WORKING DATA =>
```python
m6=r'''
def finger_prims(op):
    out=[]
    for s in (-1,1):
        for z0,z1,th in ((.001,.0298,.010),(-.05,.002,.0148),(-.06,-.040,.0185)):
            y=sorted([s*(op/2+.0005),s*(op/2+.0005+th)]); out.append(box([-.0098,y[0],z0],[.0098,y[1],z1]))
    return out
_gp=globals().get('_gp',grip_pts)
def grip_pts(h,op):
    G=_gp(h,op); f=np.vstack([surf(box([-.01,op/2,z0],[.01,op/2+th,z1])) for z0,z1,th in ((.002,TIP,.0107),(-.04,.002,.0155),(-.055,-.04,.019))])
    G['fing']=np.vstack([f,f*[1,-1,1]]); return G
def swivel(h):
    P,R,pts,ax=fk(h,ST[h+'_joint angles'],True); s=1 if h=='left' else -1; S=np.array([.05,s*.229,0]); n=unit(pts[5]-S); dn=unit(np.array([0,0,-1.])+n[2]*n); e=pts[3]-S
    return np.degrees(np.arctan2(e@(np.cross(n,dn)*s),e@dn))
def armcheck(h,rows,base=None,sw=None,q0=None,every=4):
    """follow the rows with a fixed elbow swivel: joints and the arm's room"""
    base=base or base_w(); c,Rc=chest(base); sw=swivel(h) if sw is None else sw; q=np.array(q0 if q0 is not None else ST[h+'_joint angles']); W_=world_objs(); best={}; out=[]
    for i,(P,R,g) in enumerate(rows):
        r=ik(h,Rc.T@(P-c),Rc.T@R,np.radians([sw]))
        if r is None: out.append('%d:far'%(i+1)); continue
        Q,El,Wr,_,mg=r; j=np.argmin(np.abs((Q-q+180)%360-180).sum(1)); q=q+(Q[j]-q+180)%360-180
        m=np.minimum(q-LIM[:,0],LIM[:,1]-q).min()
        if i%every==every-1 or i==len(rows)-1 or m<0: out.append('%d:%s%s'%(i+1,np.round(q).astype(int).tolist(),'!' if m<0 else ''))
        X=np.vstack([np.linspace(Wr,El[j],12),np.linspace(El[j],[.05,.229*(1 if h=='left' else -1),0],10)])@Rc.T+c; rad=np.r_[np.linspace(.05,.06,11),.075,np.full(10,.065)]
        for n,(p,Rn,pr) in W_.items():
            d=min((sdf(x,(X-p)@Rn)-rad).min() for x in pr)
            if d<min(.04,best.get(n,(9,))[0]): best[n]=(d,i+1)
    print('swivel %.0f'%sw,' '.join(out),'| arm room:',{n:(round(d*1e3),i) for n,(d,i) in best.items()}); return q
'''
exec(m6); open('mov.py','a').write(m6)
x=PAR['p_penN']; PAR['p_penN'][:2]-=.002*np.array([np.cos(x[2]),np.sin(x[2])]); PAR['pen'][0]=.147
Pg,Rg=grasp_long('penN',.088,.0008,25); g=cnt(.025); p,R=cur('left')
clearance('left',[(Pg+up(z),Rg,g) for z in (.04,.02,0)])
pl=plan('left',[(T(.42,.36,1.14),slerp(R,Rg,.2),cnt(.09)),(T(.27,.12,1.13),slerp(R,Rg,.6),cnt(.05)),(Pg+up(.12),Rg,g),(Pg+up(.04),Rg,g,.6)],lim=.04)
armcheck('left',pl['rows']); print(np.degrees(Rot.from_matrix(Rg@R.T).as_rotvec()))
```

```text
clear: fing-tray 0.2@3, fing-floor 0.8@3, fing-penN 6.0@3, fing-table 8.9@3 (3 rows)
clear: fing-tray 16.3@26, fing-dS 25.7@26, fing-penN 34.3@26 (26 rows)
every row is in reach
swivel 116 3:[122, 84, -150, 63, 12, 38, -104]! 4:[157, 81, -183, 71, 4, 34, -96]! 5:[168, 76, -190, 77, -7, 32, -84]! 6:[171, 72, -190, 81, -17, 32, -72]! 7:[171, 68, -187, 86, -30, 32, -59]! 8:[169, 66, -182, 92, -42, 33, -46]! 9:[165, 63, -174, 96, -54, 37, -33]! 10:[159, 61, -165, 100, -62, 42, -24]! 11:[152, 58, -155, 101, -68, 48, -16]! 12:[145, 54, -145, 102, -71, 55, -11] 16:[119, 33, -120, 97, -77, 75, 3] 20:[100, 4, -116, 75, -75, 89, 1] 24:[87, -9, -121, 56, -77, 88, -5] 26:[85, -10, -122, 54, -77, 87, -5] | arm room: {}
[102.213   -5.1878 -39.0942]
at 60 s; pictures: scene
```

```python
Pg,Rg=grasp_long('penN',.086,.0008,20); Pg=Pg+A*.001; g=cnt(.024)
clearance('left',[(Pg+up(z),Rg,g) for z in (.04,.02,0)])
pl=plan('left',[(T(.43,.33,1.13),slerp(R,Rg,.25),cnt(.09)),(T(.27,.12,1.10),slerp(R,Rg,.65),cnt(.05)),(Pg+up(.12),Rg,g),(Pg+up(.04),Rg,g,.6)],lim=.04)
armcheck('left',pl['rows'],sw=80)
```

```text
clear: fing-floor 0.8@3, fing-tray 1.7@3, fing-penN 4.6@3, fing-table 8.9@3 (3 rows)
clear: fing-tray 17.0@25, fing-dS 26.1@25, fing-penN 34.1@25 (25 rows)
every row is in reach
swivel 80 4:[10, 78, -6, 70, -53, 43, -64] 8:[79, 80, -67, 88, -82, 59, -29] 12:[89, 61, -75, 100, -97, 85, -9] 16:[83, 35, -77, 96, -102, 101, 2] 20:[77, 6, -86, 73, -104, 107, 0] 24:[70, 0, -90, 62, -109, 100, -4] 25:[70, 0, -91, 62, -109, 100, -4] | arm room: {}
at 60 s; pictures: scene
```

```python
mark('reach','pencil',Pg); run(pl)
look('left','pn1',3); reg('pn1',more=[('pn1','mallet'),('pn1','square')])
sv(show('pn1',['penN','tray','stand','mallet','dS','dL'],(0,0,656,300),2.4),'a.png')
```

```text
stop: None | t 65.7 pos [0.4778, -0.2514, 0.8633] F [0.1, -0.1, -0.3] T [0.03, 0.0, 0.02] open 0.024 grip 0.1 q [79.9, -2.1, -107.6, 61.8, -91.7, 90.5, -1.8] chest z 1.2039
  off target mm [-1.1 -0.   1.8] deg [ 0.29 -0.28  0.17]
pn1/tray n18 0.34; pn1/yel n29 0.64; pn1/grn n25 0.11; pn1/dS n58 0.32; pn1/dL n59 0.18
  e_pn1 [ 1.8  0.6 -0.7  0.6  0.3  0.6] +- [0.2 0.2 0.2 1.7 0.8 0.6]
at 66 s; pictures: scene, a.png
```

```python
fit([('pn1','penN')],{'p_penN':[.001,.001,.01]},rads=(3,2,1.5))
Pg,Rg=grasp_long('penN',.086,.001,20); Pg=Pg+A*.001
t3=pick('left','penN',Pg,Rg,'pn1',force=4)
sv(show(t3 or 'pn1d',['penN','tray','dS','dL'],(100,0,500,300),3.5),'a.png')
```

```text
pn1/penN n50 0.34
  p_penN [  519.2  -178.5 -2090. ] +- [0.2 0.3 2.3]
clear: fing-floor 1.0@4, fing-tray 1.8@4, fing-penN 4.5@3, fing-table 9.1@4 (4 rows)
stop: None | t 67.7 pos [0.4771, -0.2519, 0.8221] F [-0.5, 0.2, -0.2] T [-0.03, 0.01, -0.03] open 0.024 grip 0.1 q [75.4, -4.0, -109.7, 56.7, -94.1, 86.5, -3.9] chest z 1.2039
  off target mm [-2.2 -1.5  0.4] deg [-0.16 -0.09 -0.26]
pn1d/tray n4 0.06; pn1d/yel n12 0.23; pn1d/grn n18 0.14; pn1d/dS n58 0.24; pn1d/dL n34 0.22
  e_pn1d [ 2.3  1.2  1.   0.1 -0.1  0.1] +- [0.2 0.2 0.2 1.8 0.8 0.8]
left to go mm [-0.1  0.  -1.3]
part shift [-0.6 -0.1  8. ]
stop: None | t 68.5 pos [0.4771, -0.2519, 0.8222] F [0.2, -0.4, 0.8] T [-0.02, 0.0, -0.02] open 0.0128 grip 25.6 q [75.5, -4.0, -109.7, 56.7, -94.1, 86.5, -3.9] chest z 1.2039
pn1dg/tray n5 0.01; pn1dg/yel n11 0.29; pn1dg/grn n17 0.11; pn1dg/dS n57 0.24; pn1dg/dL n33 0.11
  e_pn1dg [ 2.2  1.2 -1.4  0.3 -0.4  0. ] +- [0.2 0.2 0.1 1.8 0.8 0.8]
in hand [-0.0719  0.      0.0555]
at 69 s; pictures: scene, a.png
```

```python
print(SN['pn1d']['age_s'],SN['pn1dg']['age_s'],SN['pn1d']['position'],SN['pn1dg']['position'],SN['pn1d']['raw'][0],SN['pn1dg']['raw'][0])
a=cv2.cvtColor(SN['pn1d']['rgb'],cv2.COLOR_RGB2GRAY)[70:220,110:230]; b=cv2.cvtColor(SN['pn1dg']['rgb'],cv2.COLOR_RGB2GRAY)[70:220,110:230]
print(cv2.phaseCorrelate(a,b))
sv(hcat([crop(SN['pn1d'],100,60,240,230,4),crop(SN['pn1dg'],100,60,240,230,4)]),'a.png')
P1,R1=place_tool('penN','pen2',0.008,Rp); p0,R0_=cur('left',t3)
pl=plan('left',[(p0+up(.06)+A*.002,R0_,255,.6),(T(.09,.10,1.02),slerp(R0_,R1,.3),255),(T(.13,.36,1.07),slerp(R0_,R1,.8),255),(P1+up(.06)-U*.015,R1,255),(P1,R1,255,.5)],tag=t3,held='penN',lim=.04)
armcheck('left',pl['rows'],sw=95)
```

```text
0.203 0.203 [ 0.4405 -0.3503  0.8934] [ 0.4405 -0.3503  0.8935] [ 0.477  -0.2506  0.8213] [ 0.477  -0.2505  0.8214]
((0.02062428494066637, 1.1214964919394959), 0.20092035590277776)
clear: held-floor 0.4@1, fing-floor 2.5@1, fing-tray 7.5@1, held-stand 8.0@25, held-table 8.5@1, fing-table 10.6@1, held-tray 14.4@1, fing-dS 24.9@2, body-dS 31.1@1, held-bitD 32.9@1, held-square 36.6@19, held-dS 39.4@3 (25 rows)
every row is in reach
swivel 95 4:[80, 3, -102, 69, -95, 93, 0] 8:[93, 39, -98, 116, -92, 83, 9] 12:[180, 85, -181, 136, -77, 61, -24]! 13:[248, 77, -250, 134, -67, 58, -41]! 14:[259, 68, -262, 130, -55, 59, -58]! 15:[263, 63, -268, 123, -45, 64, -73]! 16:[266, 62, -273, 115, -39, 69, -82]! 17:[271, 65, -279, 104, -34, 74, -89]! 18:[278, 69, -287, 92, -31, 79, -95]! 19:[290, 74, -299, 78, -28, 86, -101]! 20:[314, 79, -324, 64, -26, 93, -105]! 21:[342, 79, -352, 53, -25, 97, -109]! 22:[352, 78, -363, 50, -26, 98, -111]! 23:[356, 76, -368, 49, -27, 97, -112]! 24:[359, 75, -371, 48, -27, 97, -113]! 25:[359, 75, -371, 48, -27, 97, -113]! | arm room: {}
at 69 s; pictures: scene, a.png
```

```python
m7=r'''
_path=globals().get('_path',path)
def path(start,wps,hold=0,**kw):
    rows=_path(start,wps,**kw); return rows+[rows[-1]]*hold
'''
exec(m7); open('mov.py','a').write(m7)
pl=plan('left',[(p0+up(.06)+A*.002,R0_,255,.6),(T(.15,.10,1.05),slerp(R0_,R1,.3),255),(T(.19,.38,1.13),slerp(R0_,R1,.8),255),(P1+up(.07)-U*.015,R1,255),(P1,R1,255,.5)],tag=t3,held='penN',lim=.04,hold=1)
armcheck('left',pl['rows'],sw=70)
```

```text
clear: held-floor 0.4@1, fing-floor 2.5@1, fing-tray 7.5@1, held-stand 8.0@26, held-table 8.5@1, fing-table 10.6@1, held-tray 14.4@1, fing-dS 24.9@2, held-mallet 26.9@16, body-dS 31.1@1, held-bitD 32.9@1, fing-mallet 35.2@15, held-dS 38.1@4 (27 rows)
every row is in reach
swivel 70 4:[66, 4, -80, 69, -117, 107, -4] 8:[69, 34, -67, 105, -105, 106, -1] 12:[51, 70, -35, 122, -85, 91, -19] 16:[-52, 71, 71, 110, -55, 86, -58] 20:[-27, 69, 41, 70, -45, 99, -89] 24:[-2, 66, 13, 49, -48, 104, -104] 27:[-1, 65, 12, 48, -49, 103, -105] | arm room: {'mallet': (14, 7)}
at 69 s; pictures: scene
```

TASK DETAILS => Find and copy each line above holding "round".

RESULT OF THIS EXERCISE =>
        if i%every==every-1 or i==len(rows)-1 or m<0: out.append('%d:%s%s'%(i+1,np.round(q).astype(int).tolist(),'!' if m<0 else ''))
    print('swivel %.0f'%sw,' '.join(out),'| arm room:',{n:(round(d*1e3),i) for n,(d,i) in best.items()}); return q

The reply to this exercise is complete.